Keeping tenants and building users warm: sizing heat pumps correctly

Andy Smith, National Sales Manager at Grant UK, on the importance of specifying the correct size heat pump.

The cornerstone of a successful heat pump installation is selecting the correct heat pump size. The output of a heat pump, measured in kilowatts (kW), denotes how much energy it can contribute to a heating system. If the heat pump fitted is undersized, it will not produce sufficient heat output to fulfil the requirements of the home. If the heat pump fitted is oversized, it is likely that the system will not be as efficient as one that has been correctly sized and designed.
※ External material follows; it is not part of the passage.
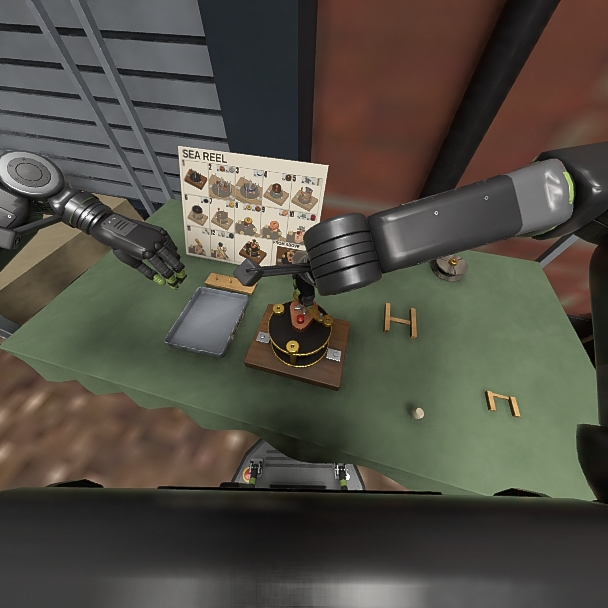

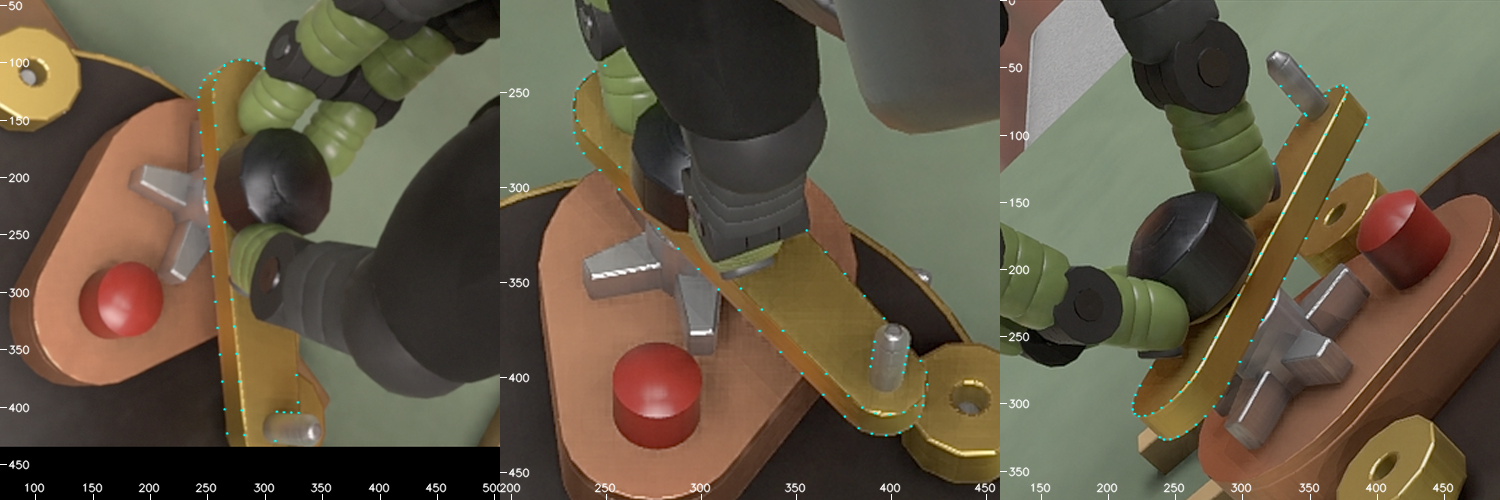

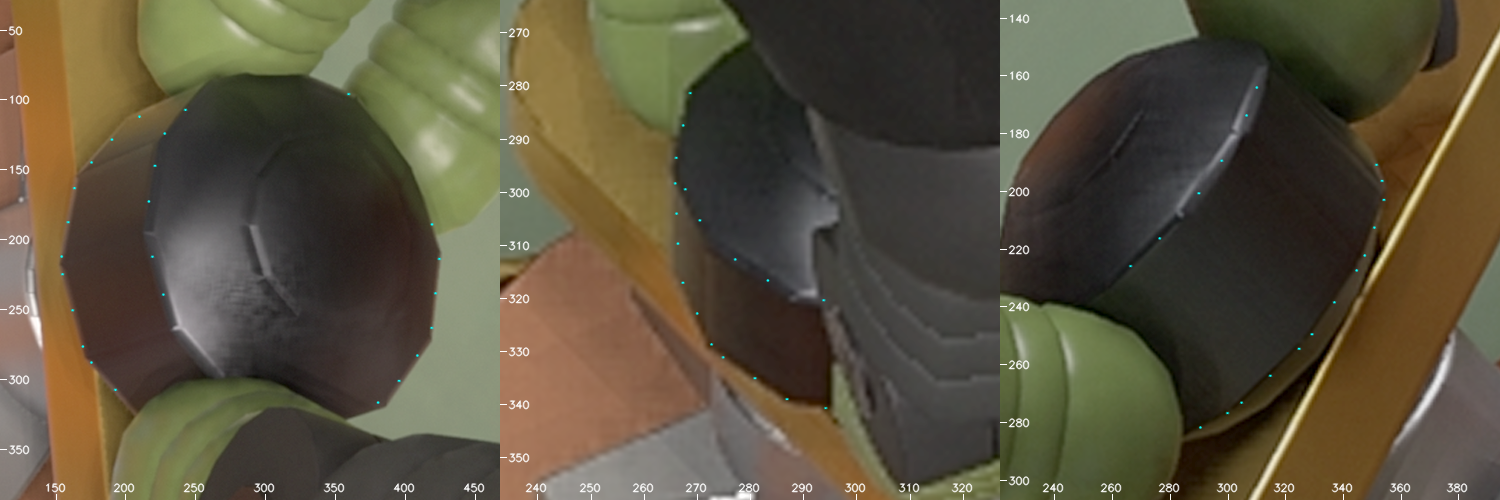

This variability underscores the necessity for a methodical approach to heat pump selection, established on a comprehensive understanding of the property’s specific heating requirements. Grant UK’s range of air source heat pumps has a series of outputs available including smaller, single fan units (including the Aerona³ R32 6kW heat pump and 10kW heat pump) through to larger heat pump models which have a twin fan (for example Grant’s Aerona³ R32 13kW air source heat pump and 17kW heat pump).

The Aerona³ 6kW ASHP is a small unit with a very compact footprint and it is ideally suited to homes which have a low heat loss, low space heating and hot water demand. The Aerona³ 10kW also has a compact footprint and can fulfil the heating requirements for medium-sized properties or properties where the insulation levels are adequate but maybe not as well insulated as a new build for example. The 13kW model is well suited to larger properties or households which have a larger demand for space heating and hot water while the 17kW model is often installed in large homes or small commercial buildings.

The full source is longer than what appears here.